I have a quick question concerning rail gaps. When filling gaps with pieces of styrene, what kind of adhesive works best? The space I'm filling has no ties under it, but is atop a rail joiner. Thanks in advance for suggestions.
Gerry S.
I have a friend who uses a hot glue gun to fill gaps and just cuts the excess off with a x-acto knife. This method works really well over joiners.
Brent
"All of the world's problems are the result of the difference between how we think and how the world works."
A rail gap is generally considered to be a gap for electrical purposes, usually to isolate one segment of a track from another. If your gap is atop a rail joiner, simply push the rails closer together. The rail joiner, while not a reliable conductor of electricity, would need to be cut or removed to make the gap an isolating one.
Wayne
Holy adhesives, Batman! (Sorry, I couldn't help myself) Thanks for the suggestion, sounds like a good one. I'll give it a try tomorrow and see how it works. Doctorwayne, I can't slide the rails as they're soldered at the other end of the flex track section, but thanks anyway.
If this is really an insulating gap (between two electrically separate lengths of rail) that rail joiner had better be plastic.
OTOH, if it's simply a space between rail ends at a rail joiner, why fill it in the first place?
As of the last few days, if I had laid any track I could get away with a gap about the width of tissue paper's thickness - secure in the knowledge that, come January, that gap will open to something over a millimeter. If I laid the track in January and blocked the expansion room needed for the 100 degree annual temperature swing, I'd have heat-buckled rails.
Our HO (HOj, 1:80 scale, in my case) rolling stock can handle gaps of 1.5mm. All it takes is making sure that the joint doesn't have any sharp corners or burrs to catch flanges and lift them over the rails.
Chuck (Modeling Central Japan in September, 1964)
If it's an unintended gap that is supposed to be conductive, I suggest cutting a piece of rail to fit the gap, trim off the base flanges (so it will fit into the slot in the joiner) and place it in the gap. Solder it and file it smooth.
When I fill insulating gaps I shape a piece of PC board to fit and epoxy it in place. After a full cure period (cured, not just set) I file it smooth.
Phil, I'm not a rocket scientist; they are my students.
For insulated rail gaps, I use ca to cement a small square of Plastruct .020" ABS plastic, on edge, into the gap. After the joint has cured, use your X-Acto knife to carve the top and sides of the plastic to match the contours of the rail. The dark grey plastic requires no painting, and will remain almost invisible (unlike white styrene) no matter how many times you clean your track.

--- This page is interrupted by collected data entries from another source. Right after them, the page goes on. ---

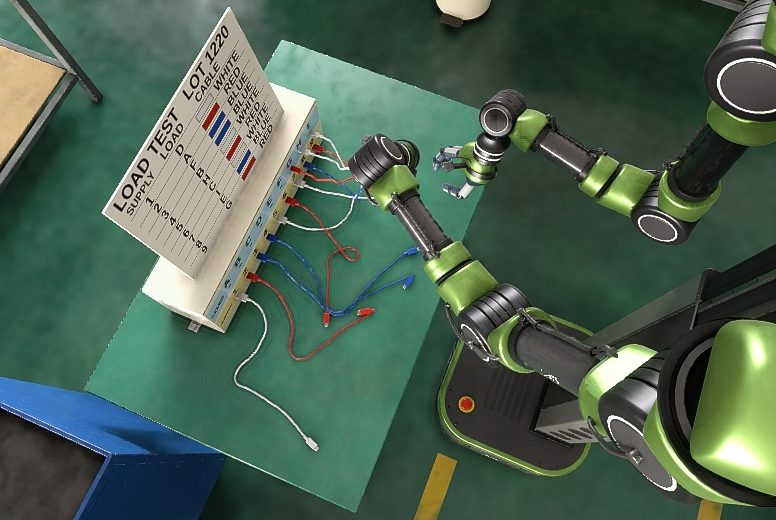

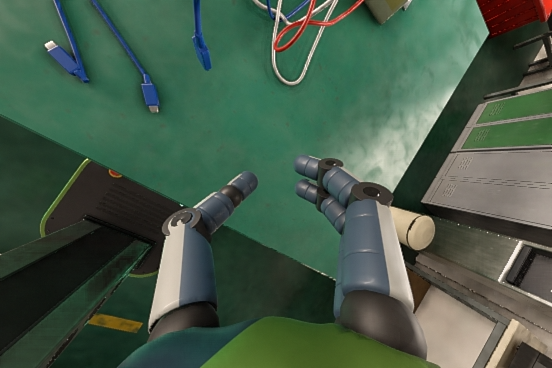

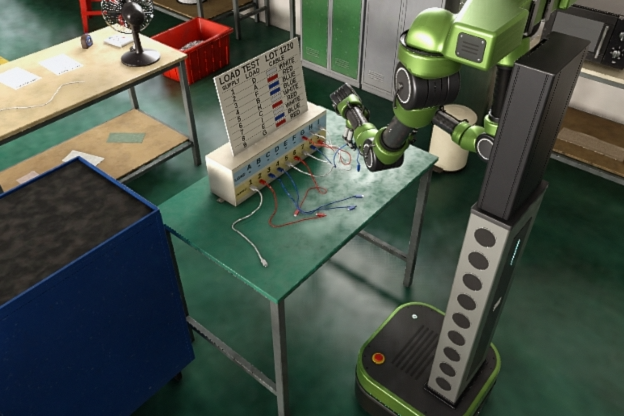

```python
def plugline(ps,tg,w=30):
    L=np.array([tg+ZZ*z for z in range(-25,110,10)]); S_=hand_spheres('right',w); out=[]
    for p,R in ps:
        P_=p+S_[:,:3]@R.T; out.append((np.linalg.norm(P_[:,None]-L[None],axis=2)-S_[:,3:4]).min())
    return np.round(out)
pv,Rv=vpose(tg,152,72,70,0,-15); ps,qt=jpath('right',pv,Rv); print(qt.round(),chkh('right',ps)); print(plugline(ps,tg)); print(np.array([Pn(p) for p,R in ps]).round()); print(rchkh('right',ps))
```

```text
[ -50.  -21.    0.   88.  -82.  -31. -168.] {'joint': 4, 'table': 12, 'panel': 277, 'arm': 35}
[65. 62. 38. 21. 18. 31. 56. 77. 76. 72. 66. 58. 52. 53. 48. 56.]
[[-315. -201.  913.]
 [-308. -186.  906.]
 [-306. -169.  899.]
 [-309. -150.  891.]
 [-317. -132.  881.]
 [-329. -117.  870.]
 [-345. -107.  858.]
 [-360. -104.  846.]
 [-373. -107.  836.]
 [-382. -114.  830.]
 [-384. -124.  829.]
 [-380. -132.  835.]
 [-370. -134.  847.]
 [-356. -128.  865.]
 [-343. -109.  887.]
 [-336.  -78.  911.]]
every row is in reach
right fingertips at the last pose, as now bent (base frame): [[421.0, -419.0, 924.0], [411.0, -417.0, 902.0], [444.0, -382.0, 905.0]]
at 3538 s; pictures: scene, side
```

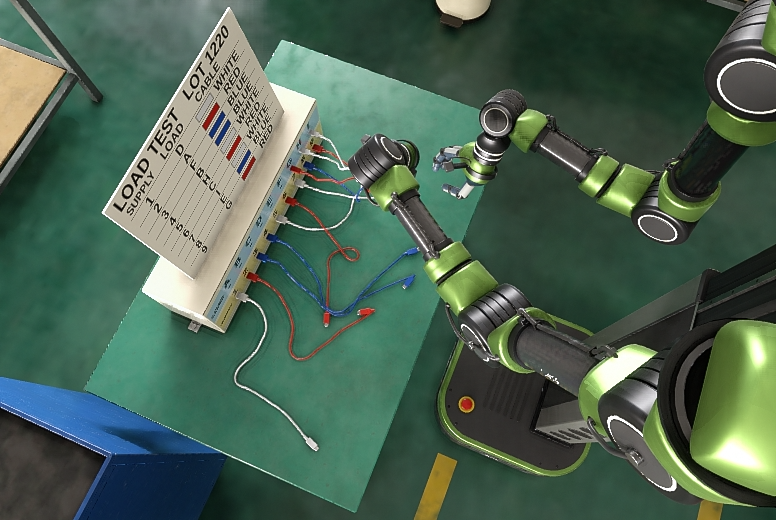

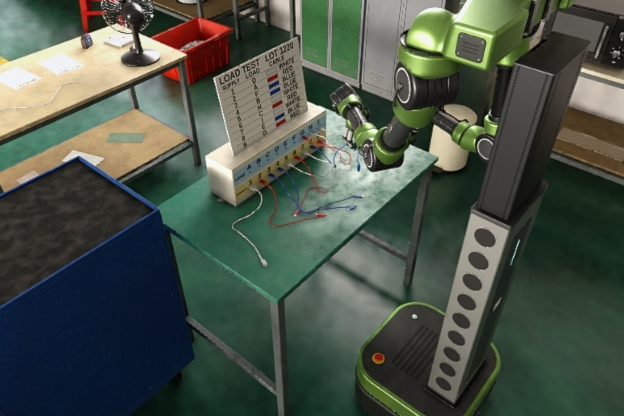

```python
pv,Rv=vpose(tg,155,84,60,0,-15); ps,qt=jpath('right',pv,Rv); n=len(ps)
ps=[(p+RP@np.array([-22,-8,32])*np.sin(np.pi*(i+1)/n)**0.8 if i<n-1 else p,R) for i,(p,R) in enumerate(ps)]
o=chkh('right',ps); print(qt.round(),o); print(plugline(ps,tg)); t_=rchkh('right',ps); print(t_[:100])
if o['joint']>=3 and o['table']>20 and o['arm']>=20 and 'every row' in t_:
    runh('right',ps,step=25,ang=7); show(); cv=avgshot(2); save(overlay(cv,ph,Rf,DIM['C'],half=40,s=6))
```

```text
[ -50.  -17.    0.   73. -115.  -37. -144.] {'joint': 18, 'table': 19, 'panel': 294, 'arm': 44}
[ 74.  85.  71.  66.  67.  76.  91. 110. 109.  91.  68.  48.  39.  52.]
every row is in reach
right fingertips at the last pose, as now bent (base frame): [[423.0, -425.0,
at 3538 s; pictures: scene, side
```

PLEASE NOTE: your track and benchwork will contract and expand slightly, varying in the season, humidity, temp, etc. Small gaps are helpful, they won't let the track expand to the point of warping, deforming, etc, etc.
But you don't need to listen to me. If you're trying to insulate rail peices, please, fill that gap.

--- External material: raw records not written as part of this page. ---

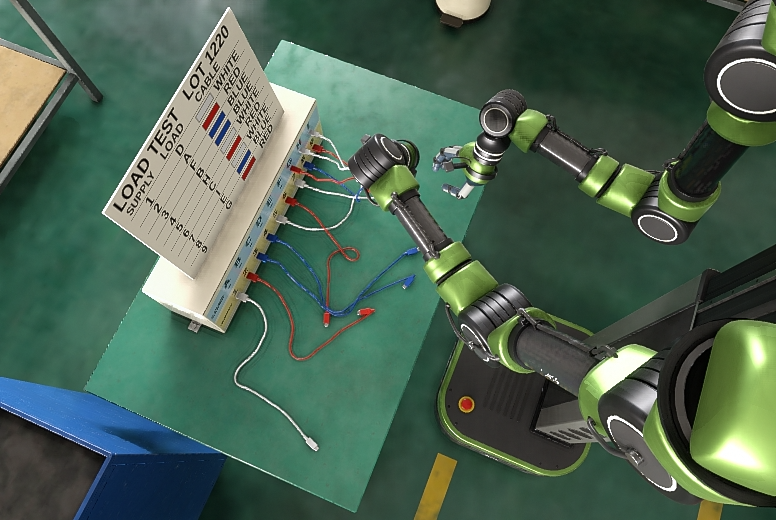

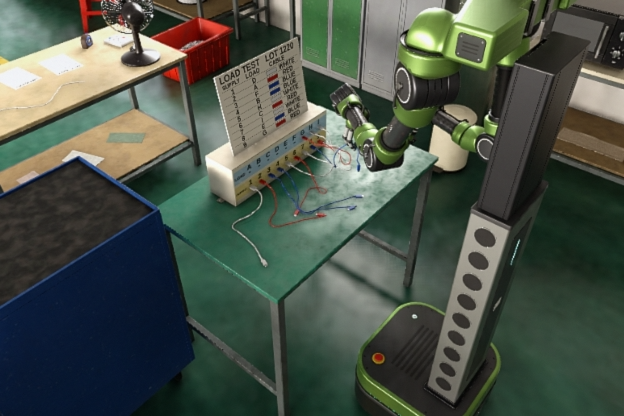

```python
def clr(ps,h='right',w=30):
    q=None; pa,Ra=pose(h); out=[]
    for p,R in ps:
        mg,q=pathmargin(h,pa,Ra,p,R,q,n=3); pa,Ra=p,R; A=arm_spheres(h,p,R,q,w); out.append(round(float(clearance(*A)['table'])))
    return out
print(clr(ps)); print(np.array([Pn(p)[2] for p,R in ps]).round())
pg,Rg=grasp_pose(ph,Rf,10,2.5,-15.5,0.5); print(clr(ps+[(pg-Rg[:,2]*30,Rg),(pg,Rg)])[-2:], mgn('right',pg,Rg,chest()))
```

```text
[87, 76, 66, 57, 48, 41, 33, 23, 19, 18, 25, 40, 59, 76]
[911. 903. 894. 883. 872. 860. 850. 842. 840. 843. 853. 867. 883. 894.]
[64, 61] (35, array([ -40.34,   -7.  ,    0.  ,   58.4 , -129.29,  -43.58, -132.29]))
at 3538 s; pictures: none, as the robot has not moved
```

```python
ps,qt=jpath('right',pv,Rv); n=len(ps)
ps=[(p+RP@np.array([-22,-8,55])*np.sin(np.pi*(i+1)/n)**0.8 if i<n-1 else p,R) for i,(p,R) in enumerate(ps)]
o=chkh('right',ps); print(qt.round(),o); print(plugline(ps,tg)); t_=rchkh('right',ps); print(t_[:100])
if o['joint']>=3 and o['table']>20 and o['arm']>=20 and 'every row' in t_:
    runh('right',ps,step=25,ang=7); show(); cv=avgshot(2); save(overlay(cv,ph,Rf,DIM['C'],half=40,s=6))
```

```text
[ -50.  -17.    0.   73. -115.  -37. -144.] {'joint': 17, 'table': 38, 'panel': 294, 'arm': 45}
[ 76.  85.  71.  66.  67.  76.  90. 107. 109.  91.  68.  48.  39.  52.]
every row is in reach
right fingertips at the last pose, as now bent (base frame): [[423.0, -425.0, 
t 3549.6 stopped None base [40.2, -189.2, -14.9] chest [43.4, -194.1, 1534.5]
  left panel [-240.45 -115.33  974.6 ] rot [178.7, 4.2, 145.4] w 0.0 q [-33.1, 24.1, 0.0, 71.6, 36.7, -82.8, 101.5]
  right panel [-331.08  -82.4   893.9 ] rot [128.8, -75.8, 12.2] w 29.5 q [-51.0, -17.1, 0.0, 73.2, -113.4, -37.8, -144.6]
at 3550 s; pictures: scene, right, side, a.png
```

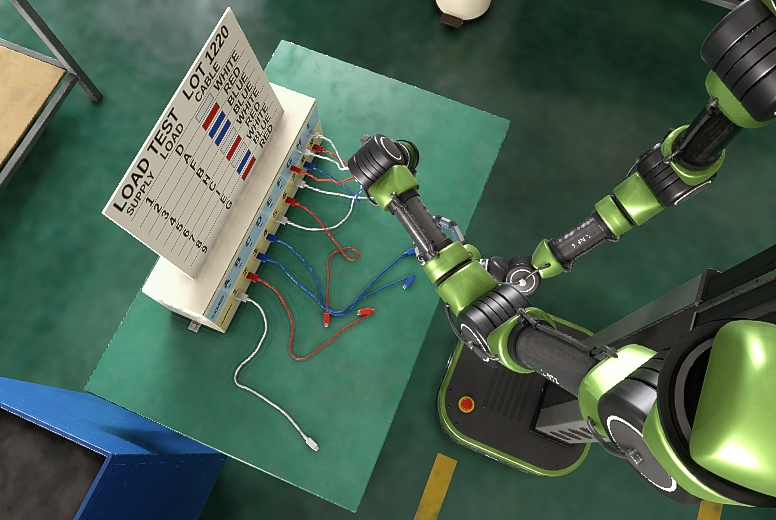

So there, my two pennies worth. Hope it helps a little.
I used the same method as DoctroWayne, but my styrene was white .020" thick from a piece of .10 x .020 strip. Although you can see the white, you really have to look hard to find it. I painted the sides of the rail rust anyway and it really is almost invisible. I also had a large (.06") gap at a rail joiner, so I just filled it with solder and filed it smooth. Works great and you can't see it either.
I like the idea of using Hot Melt Glue though and will try it on my next 'joint'
bob
Life is what happens while you are making other plans!